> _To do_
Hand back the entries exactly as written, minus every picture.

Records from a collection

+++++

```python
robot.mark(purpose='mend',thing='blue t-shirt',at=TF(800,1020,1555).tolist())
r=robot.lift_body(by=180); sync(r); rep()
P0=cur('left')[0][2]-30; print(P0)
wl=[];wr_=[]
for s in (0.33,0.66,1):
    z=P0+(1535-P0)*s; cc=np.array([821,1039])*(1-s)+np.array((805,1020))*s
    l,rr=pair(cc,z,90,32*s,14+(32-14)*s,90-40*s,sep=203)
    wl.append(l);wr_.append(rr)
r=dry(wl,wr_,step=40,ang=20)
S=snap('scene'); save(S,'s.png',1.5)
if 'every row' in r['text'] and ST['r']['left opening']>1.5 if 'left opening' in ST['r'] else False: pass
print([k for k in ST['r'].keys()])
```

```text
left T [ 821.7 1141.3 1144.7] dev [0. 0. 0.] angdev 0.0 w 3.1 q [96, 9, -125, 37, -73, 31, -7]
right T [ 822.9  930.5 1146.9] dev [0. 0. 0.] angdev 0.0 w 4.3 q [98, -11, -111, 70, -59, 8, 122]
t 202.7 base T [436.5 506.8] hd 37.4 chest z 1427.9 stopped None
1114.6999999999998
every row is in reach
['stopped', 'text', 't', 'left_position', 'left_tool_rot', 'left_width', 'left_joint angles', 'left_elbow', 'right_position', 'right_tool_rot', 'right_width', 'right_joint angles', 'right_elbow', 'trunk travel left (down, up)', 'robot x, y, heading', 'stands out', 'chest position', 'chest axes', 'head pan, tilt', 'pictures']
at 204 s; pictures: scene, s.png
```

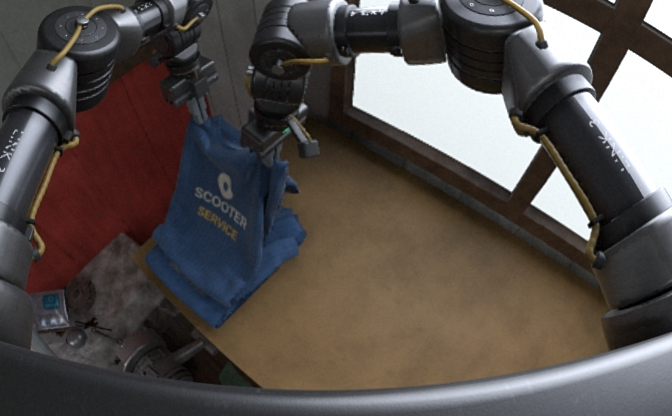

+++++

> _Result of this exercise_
```python
robot.mark(purpose='mend',thing='blue t-shirt',at=TF(800,1020,1555).tolist())
r=robot.lift_body(by=180); sync(r); rep()
P0=cur('left')[0][2]-30; print(P0)
wl=[];wr_=[]
for s in (0.33,0.66,1):
    z=P0+(1535-P0)*s; cc=np.array([821,1039])*(1-s)+np.array((805,1020))*s
    l,rr=pair(cc,z,90,32*s,14+(32-14)*s,90-40*s,sep=203)
    wl.append(l);wr_.append(rr)
r=dry(wl,wr_,step=40,ang=20)
S=snap('scene'); save(S,'s.png',1.5)
if 'every row' in r['text'] and ST['r']['left opening']>1.5 if 'left opening' in ST['r'] else False: pass
print([k for k in ST['r'].keys()])
```

```text
left T [ 821.7 1141.3 1144.7] dev [0. 0. 0.] angdev 0.0 w 3.1 q [96, 9, -125, 37, -73, 31, -7]
right T [ 822.9  930.5 1146.9] dev [0. 0. 0.] angdev 0.0 w 4.3 q [98, -11, -111, 70, -59, 8, 122]
t 202.7 base T [436.5 506.8] hd 37.4 chest z 1427.9 stopped None
1114.6999999999998
every row is in reach
['stopped', 'text', 't', 'left_position', 'left_tool_rot', 'left_width', 'left_joint angles', 'left_elbow', 'right_position', 'right_tool_rot', 'right_width', 'right_joint angles', 'right_elbow', 'trunk travel left (down, up)', 'robot x, y, heading', 'stands out', 'chest position', 'chest axes', 'head pan, tilt', 'pictures']
at 204 s; pictures: scene, s.png
```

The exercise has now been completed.